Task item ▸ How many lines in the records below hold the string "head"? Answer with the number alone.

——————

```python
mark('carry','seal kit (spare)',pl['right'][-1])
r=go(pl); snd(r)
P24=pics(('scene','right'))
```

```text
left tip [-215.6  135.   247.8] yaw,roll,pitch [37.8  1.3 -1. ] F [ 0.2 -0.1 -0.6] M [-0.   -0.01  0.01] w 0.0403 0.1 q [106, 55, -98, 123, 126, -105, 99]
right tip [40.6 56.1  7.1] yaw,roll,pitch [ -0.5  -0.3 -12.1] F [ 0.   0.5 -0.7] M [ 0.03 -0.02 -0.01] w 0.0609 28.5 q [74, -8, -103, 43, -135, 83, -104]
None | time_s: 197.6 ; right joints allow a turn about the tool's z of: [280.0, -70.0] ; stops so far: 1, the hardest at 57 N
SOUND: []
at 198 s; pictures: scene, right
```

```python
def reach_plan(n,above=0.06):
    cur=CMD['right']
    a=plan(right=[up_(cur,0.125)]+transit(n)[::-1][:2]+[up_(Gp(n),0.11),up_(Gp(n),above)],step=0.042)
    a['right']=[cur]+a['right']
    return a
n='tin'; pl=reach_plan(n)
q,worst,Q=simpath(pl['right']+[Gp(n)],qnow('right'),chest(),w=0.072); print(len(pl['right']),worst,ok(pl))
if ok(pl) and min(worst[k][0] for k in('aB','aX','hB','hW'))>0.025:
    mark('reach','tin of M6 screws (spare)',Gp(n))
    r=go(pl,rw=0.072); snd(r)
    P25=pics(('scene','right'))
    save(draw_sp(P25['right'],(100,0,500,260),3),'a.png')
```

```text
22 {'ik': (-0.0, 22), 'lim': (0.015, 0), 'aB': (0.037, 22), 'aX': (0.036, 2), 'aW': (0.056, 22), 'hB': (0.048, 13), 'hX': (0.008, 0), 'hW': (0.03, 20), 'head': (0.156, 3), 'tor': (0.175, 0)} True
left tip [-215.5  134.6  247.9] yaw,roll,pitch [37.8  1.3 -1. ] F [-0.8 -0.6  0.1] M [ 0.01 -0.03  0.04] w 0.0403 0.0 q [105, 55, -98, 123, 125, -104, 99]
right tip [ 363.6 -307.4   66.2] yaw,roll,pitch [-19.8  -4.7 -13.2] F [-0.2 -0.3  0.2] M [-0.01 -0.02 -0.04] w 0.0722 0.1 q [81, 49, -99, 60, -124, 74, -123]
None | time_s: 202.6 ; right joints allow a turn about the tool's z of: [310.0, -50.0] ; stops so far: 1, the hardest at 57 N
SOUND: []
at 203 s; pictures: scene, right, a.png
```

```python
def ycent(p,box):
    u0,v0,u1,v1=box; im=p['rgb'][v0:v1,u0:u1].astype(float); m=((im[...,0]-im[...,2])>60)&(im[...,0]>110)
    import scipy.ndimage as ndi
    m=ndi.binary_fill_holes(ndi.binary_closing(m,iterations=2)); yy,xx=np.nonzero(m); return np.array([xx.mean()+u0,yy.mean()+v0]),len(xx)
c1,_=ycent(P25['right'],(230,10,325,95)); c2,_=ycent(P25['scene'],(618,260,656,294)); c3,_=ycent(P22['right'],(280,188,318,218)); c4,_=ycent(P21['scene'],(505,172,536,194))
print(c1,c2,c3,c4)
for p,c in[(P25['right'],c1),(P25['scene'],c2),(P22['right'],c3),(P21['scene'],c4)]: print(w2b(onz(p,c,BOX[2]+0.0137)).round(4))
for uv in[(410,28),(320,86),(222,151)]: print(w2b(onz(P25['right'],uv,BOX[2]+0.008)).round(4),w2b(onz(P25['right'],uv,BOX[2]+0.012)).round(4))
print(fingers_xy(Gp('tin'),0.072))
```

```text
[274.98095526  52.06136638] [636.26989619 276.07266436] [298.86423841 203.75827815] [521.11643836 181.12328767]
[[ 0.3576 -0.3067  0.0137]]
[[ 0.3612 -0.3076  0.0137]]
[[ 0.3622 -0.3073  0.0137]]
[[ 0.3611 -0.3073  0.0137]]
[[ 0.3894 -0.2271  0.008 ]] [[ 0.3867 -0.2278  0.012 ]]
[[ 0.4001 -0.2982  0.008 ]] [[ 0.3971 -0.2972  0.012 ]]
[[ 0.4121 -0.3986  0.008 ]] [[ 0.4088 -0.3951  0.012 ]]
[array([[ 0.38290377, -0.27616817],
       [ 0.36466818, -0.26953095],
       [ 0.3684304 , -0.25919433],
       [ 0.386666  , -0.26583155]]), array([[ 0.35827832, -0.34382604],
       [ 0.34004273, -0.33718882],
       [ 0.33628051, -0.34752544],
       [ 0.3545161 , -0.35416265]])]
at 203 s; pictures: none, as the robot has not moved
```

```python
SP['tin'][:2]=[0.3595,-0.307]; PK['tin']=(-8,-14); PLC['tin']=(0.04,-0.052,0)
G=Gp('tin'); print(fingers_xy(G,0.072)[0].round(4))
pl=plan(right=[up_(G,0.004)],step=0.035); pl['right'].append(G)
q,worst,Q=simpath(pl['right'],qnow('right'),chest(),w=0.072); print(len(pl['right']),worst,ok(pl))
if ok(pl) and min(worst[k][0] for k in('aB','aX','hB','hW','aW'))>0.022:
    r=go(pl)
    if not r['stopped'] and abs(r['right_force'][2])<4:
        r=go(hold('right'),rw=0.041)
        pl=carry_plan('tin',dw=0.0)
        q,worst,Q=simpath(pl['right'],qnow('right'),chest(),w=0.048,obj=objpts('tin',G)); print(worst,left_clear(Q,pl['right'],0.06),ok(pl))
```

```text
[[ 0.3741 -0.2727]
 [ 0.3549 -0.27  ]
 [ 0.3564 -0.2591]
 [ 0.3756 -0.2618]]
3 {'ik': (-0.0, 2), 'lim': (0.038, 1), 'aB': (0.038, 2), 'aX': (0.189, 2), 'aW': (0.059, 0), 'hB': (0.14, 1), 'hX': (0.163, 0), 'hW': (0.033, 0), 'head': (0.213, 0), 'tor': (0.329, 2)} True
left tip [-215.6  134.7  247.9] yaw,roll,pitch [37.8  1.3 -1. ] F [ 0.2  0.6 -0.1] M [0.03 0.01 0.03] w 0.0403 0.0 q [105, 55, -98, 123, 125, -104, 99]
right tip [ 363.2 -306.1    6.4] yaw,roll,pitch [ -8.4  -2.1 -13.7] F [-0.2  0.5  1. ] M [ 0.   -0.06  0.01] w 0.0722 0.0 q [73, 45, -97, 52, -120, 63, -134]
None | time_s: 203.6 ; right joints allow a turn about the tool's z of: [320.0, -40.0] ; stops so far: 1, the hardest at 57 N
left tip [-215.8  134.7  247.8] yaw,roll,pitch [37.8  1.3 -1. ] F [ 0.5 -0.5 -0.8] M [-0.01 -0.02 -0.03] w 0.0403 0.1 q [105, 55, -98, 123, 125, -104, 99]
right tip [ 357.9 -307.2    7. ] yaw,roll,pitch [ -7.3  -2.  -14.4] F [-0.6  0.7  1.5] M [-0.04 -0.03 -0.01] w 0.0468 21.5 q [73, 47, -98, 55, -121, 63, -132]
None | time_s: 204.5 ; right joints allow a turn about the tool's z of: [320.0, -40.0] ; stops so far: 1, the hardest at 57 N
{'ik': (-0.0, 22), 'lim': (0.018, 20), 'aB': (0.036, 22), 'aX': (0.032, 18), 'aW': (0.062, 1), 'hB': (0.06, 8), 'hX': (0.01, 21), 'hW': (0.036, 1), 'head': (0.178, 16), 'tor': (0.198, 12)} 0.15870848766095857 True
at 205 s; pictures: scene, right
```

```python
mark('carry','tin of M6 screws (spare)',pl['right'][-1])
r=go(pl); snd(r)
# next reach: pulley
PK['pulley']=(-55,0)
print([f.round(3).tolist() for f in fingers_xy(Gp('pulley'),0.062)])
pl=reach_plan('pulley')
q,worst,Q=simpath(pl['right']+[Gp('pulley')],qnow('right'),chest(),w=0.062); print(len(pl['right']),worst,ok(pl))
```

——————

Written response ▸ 3